Non-Computable You: What you do that artificial intelligence never will, by Robert J. Marks ★★★★
Artificial intelligence (AI) is a hot topic in the news and on the internet. This has been true for at least the last 50 years. Now, with more powerful computer systems and the development of more sophisticated algorithms that allow for incrementally more powerful programs which feign the appearance of being a sentient machine, the question about the capabilities of AI has become a more serious consideration. As a leading developer of “intelligent” systems, Robert Marks quickly puts to rest any notion that machines could actually think. Simply stated, machines will only be able to process algorithmic instructions, which thus excludes the ability of the machine to show creativity, ingenuity, or thinking “outside of the box”. Thus, the sci-fi fears of Terminator-style robots taking rule over humans should remain within the realm of fiction.
Marks does a masterful job of showing how computers will never be able to compete with humans on the thinking tasks that matter most. After quickly putting to rest notions that AI will someday become creative, he offers 12 filters to quell the hype of the AI movement; actually, these 12 filters apply to much of life and to discerning truth from fiction. There follows a section where he discusses the history of AI, which was both informative as well as enjoyable to read. Next, a section follows that explores the thinking of Gödel, Turing, and Chaitin, which is relevant in grasping the more theoretical aspects of thinking through AI, though sometimes a bit muddy. The discussion of the Halting Oracle, or of elegant systems was intriguing but not something I would challenge my mind with, even on a rainy day. I felt that the Marks Tax Collector example had faulty logic that produced an impossible answer.
The ethics of AI was most intriguing to me, and I’m thankful that there are those that are asking these questions. If an AI machine makes an “error” (such as an automatic guidance automobile that hits and kills a pedestrian), who is to blame? The human mind shows a vastly greater ability to manage ambiguous situations than any algorithmic device would ever possess. Thus, caution in the excess use of AI must be exercised. We probably won’t be seeing robots taking over the world and achieving independence from man, but it would be expected that other sorts of challenges will arise when AI becomes more commonplace in society.

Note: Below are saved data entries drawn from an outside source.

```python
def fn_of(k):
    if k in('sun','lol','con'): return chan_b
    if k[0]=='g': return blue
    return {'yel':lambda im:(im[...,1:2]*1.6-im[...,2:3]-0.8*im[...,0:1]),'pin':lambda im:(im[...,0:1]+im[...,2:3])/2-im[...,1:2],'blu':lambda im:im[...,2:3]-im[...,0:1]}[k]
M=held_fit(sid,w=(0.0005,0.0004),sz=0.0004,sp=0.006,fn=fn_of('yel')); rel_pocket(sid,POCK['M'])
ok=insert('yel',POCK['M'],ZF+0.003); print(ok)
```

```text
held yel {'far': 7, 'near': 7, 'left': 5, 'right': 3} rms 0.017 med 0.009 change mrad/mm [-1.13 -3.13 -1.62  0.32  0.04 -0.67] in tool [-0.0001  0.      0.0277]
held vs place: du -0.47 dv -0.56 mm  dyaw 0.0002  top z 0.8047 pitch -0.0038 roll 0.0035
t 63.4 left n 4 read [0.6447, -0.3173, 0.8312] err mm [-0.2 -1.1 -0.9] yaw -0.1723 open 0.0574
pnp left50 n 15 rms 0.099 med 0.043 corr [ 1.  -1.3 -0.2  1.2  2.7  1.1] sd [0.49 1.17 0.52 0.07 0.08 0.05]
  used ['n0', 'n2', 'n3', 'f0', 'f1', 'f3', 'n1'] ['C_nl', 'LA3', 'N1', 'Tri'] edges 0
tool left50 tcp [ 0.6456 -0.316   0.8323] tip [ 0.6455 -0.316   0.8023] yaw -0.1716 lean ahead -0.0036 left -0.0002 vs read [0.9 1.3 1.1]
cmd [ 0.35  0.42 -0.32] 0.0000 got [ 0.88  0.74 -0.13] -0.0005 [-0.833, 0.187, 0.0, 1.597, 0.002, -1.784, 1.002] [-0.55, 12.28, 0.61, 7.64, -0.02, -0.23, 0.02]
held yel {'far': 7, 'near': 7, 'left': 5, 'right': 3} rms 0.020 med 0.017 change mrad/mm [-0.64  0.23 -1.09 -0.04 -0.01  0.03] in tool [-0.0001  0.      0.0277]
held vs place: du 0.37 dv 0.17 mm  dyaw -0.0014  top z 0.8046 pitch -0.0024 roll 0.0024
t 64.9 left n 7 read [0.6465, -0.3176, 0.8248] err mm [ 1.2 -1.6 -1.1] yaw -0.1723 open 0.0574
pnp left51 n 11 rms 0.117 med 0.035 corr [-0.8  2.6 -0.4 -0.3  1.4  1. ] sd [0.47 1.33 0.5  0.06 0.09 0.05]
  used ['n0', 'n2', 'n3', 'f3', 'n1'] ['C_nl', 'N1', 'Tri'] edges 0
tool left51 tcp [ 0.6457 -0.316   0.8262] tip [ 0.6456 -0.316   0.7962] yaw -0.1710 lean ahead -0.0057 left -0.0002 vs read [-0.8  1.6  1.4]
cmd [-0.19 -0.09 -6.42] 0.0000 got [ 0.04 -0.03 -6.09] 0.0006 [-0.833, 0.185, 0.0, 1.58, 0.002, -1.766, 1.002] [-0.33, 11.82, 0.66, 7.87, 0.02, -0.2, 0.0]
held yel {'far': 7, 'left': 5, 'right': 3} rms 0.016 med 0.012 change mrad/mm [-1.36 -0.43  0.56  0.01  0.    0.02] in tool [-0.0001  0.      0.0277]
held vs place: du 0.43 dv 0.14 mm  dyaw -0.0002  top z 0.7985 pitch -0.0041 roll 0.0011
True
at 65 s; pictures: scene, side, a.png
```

This text has brought back to mind a book I read many years ago, and which I hope Marks has read, called Technopoly by Neal Postman. Postman describes how technology is used to solve problems that man has asked, such as, how can I travel somewhere faster than present, or, how could I communicate with someone on the other side of the planet. With technopoly, technology is now used to create solutions where there is no problem. Postman offers multiple examples in his book. Perhaps AI has migrated from simply being a technological tool to a technopoly issue that provides solutions to issues that are not a problem. Perhaps.
This book was a delightful read, and very thought-provoking. For those curious about where AI might be headed, this would be the book of choice for exploring those curiosities.
I have been involved (not so much nowadays) in AI, or what I prefer to call “robotics (with Internet-oriented AI being the cognitive part of robotics) and have published a couple of papers on AI and wider issues in the ASA journal in the past.
These kinds of arguments about whether a machine can be made that can think have been around since the early days of AI. Joseph Weisenbaum in the MIT AI Lab in the 1970s wrote the ELIZA program that simulated a Rogerian psychologist. That has progressed immensely to gtpChat. He wrote a book critical of AI, Computer Power and Human Reason (Freeman, 1976) that activated the issue.
“Simply stated, machines will only be able to process algorithmic instructions”
Looking at this from the other end, the way the life sciences are progressing, it appears that biochemical and genetic descriptions can also be expressed in the form of information, and it is not inconceivable that eventually algorithmic descriptions of the function of the human brain could be given. Such algorithms will be quite different than the ones that implement present-day AI programs.
The deeper issue is not the nuts-and-bolts needed to sustain intelligence physically or even at the software or informational level, but is the quest for an answer to the question of what constitutes the essence of intelligence, of sentience. We know it involves self-awareness. Can it occur algorithmically? It would involve a higher form of logic than the first-order predicate calculus that is common in AI and in culture generally. Self-reference brings in a different kind of logic – the paradox of the liar. Mathematically, it involves the kind of self-referencing in Goedel’s Incompleteness proof. I see no reason, in principle, why self-awareness might not be possible for an artificial intelligence, but to try to envision it in the context of the present state of the art in AI can be difficult (or such AI would be here already), and that appears to be the point of this book. If anything, it serves as a counter to a second wave of overblown expectations for the homonculus, the image of the beast”. Yet, AI is advanced enough to have immense social implications, including for deception.
Another aspect to this is that in the 1990s, the artificial neural network (ANN) efforts began to dominate AI research, as people like Geoff Hinton made progress on machine learning by ANNs. This kind of learning, however, is not observable and unlike earlier AI expert system programs, you can’t ask an ANN why or how it knows what it knows. (You can with expert systems programs, but they are hardly “intelligent”.) So this issue will continue on for some time.